Branching out on your own? Consider your legal duty to loyalty first.
Reprinted with permission of Upstate Business Journal
In the 1880s, Thomas Edison hired a young Serbian, Nikola Tesla. Edison was developing his direct current (DC) system for power distribution, a revolutionary concept that allowed high voltages of electricity to be transmitted from the generation source to distant communities. Tesla believed he could develop a better method known as alternating current (AC).
While employed by Edison, Tesla developed the AC technology and, after a falling out with Edison, took the technology with him, sold it for $1,000,000 to George Westinghouse, and assisted Westinghouse in competing with Edison in the market for power distribution. Tesla and Westinghouse won, and AC has supplied power to homes and businesses for well over a century.
A Tesla-like success story would never happen today. In order to be hired, Tesla would have to agree to sign voluminous invention, trade secret agreements and restrictive covenants. As soon as Tesla’s employment ended, his employer would threaten to sue him if he violated the boilerplate (and often vague) agreements. If Tesla competed, he and his employer would become embroiled in costly and lengthy litigation.
Protecting rights on both sides
The legal issues related to employees competing with current and former employers are multifaceted. The law attempts to balance the legitimate rights of each party, but it rarely resolves cases quickly or provides parties with clear guidance at the outset. Employers certainly have a reasonable expectation that their legitimate trade secrets will not be stolen, or that employees will not undermine them while employed. Employees, on the other hand, have a legitimate right to pursue their chosen profession or trade. These interests often are difficult for courts to balance and ensuing litigation can be expensive and draining for all parties involved.
This three-part series will explore the basic legal principles involved in employee competition in South Carolina. It will provide practical steps both business owners and employees can take to protect their respective interests and improve their ability to prevail in court, if necessary. In this segment, we will explore the common-law duty of loyalty that governs what employees may and may not do while still employed.
No clear lines of competition
South Carolina law recognizes that, while employed, an employee owes his employer a duty of loyalty. The main cases defining this duty arise in the context of an employee competing directly while employed. In simple terms, the duty of loyalty prevents an employee from engaging in actual competition with his or her current employer.
During employment, employees may take certain preparatory steps to start a new business without breaching the duty of loyalty. The courts have recognized such steps to include forming a new entity, leasing space, and obtaining letterhead and cards. The key is that they may not actually compete. This would include, for example, intimating to a customer that the employee will get it a better deal if it can just “wait a couple weeks until I make my move.”

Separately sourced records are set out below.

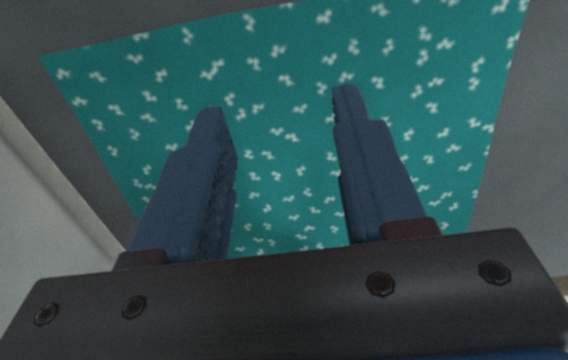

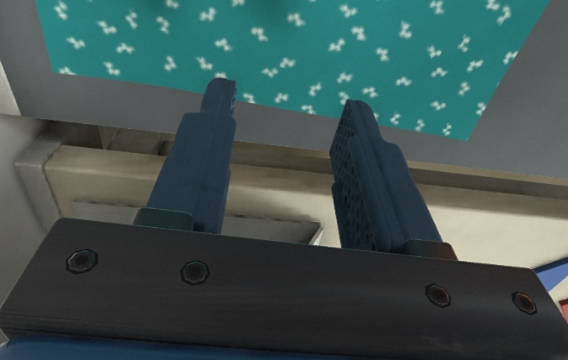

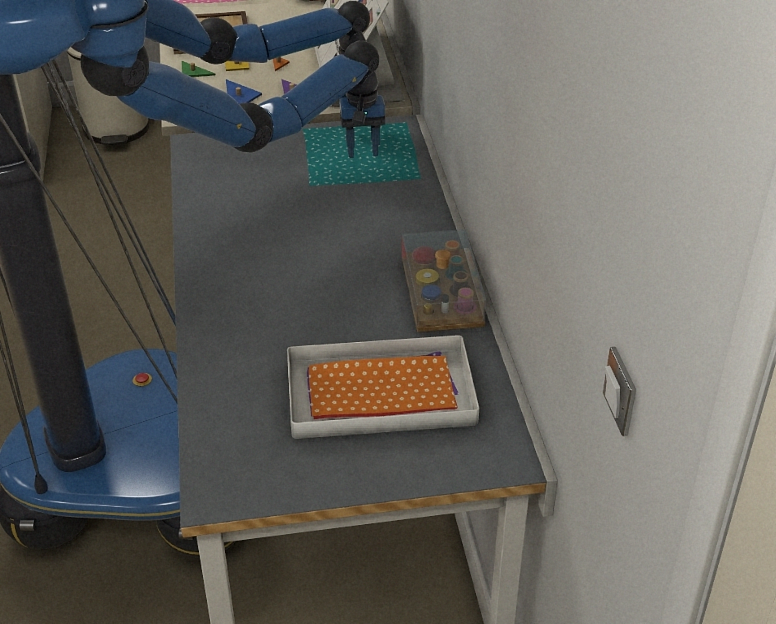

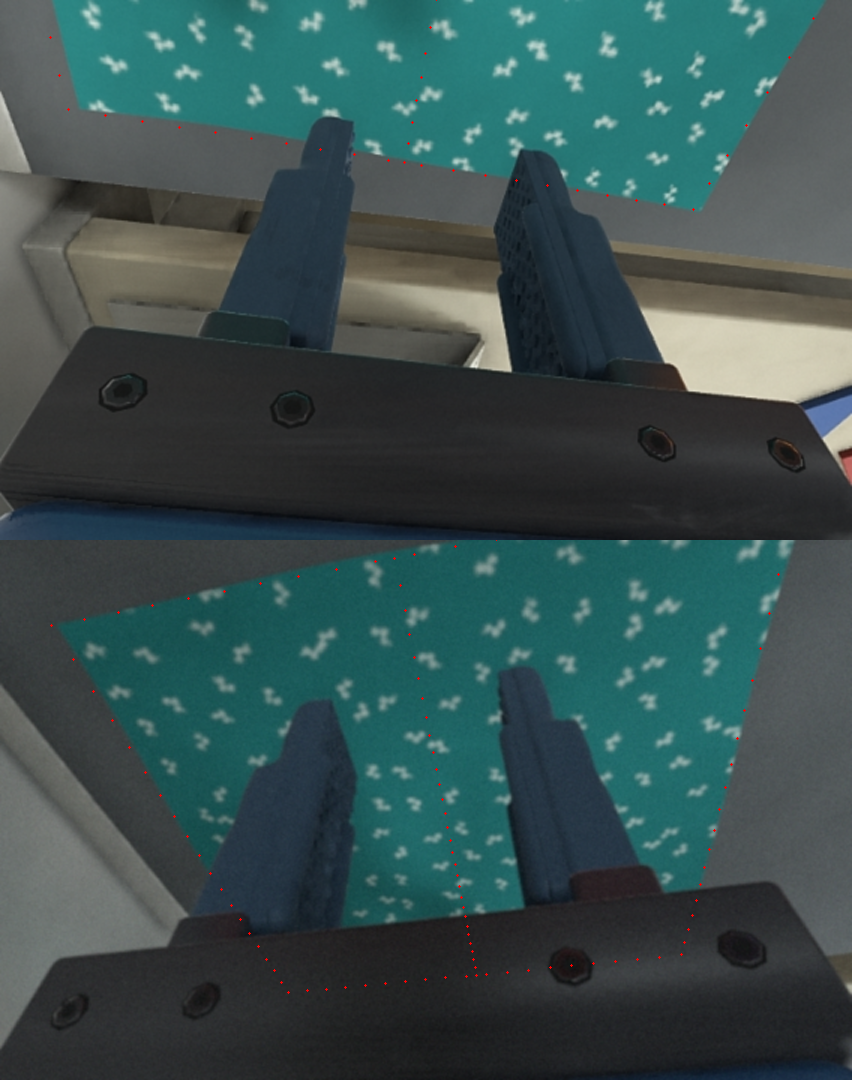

Context matters greatly in these cases and what may be permissible in one case can still bog litigants down in factual disputes. For example, some courts have stated that it is not a breach of the duty of loyalty for an employee to merely notify customers that he is leaving employment and relate his future whereabouts. However, soliciting business for a future employer, while still employed, is a breach.
The lines are rarely clear and while an employee may argue that no real solicitation occurred during a certain conversation, an angry employer is unlikely to accept that assertion at face value. At times, the only way to resolve such disputes is to involve the customer, and customers often hate to be dragged into such disputes.
A judge will sometimes view the scope of the duty of loyalty differently depending on the employee involved. An hourly employee looking to ply his trade, for example, is likely to be viewed very differently from a high-ranking manager. This is simply a practical application of the principle that individuals higher up in the ranks have a greater opportunity to cause real harm than do, for example, tradespeople simply seeking a better wage.
As a practical matter, courts also look at the employee’s actions during employment, as well as actions taken after employment ended, to ascertain intent. Many judges seek to determine whether the departing employee’s actions were calculated to harm the employer, or whether the departing employee was merely exercising his right to work in a chosen field.
The duty of loyalty ends when employment terminates. After the employee and employer part ways, the employee is generally free to compete directly with the employer. There are two common restrictions on this right. The first is contractual restrictive covenants (commonly referred to as “covenants not to compete” and “non-solicit agreements”). The second is the protection the law provides for trade secrets even in the absence of a written agreement. Both of these topics will be discussed in our next segment.